The approach to the theorem is to note that

$B \otimes _ A^\mathbf {L} B = L\pi _!(\mathcal{O}) \otimes _ A^\mathbf {L} B = L\pi _!(\mathcal{O} \otimes _{\underline{A}}^\mathbf {L} \underline{B}) = L\pi _!(\overline{\mathcal{O}})$

The first equality by Lemma 84.5.7, the second equality by Cohomology on Sites, Lemma 21.38.6, and the third equality as $\mathcal{O}$ is flat over $\underline{A}$. The sheaf $\overline{\mathcal{O}}$ has a filtration

$\ldots \subset \mathcal{K}^3 \subset \mathcal{K}^2 \subset \mathcal{K} \subset \overline{\mathcal{O}}$

This induces a filtration $F$ on a complex $C$ representing $L\pi _!(\overline{\mathcal{O}})$ with $F^ pC$ representing $L\pi _!(\mathcal{K}^ p)$ (construction of $C$ and $F$ omitted). Consider the spectral sequence of Homology, Section 12.21 associated to $(C, F)$. It has $E_1$-page

$E_1^{p, q} = H_{- p - q}(\mathcal{C}_{B/A}, \mathcal{K}^ p/\mathcal{K}^{p + 1}) \quad \Rightarrow \quad H_{- p - q}(\mathcal{C}_{B/A}, \overline{\mathcal{O}}) = \text{Tor}_{- p - q}^ A(B, B)$

and differentials $E_ r^{p, q} \to E_ r^{p + r, q - r + 1}$. To show convergence we will show that for every $k$ there exists a $c$ such that $H_ i(\mathcal{C}_{B/A}, \mathcal{K}^ n) = 0$ for $i < k$ and $n > c$1.

Given $k \geq 0$ set $c = k^2$. We claim that

$H_ i(\mathcal{C}_{B/A}, \mathcal{K}^{n + c}) \to H_ i(\mathcal{C}_{B/A}, \mathcal{K}^ n)$

is zero for $i < k$ and all $n \geq 0$. Note that $\mathcal{K}^ n/\mathcal{K}^{n + c}$ has a finite filtration whose successive quotients $\mathcal{K}^ m/\mathcal{K}^{m + 1}$, $n \leq m < n + c$ have $H_ i(\mathcal{C}_{B/A}, \mathcal{K}^ m/\mathcal{K}^{m + 1}) = 0$ for $i < n$ (see above).

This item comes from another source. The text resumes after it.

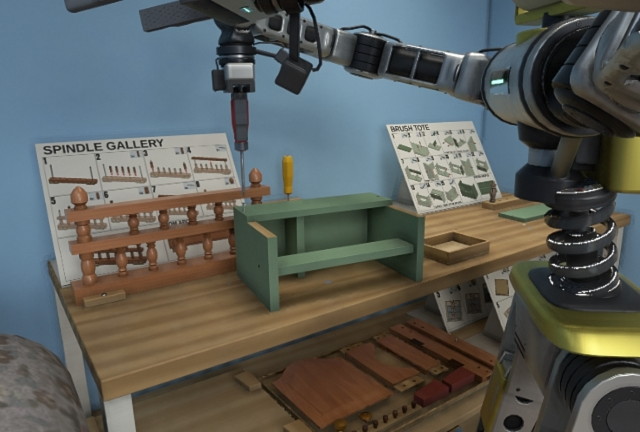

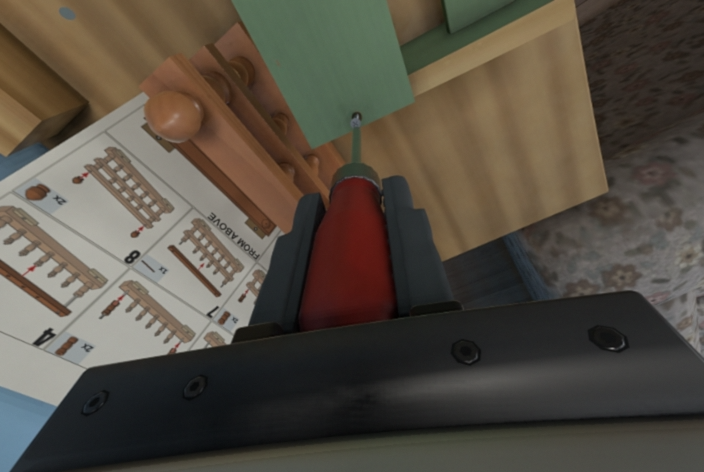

Hence the claim implies $H_ i(\mathcal{C}_{B/A}, \mathcal{K}^{n + c}) = 0$ for $i < k$ and all $n \geq k$ which is what we need to show.

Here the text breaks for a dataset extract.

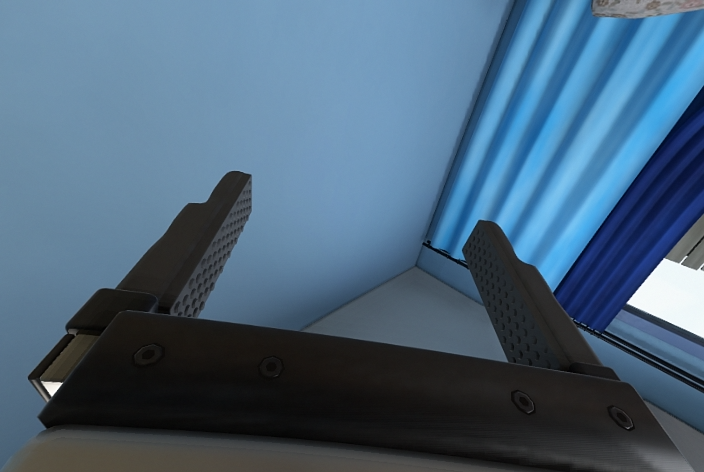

Proof of the claim. Recall that for any $\mathcal{O}$-module $\mathcal{F}$ the map $\mathcal{F} \to \mathcal{F} \otimes _\mathcal {O}^\mathbf {L} B$ induces an isomorphism on applying $L\pi _!$, see Lemma 84.5.6. Consider the map

$\mathcal{K}^{n + k} \otimes _\mathcal {O}^\mathbf {L} B \longrightarrow \mathcal{K}^ n \otimes _\mathcal {O}^\mathbf {L} B$

We claim that this map induces the zero map on cohomology sheaves in degrees $0, -1, \ldots , - k + 1$. If this second claim holds, then the $k$-fold composition

$\mathcal{K}^{n + c} \otimes _\mathcal {O}^\mathbf {L} B \longrightarrow \mathcal{K}^ n \otimes _\mathcal {O}^\mathbf {L} B$

factors through $\tau _{\leq -k}\mathcal{K}^ n \otimes _\mathcal {O}^\mathbf {L} B$ hence induces zero on $H_ i(\mathcal{C}_{B/A}, -) = L_ i\pi _!( - )$ for $i < k$, see Derived Categories, Lemma 13.12.5. By the remark above this means the same thing is true for $H_ i(\mathcal{C}_{B/A}, \mathcal{K}^{n + c}) \to H_ i(\mathcal{C}_{B/A}, \mathcal{K}^ n)$ which proves the (first) claim.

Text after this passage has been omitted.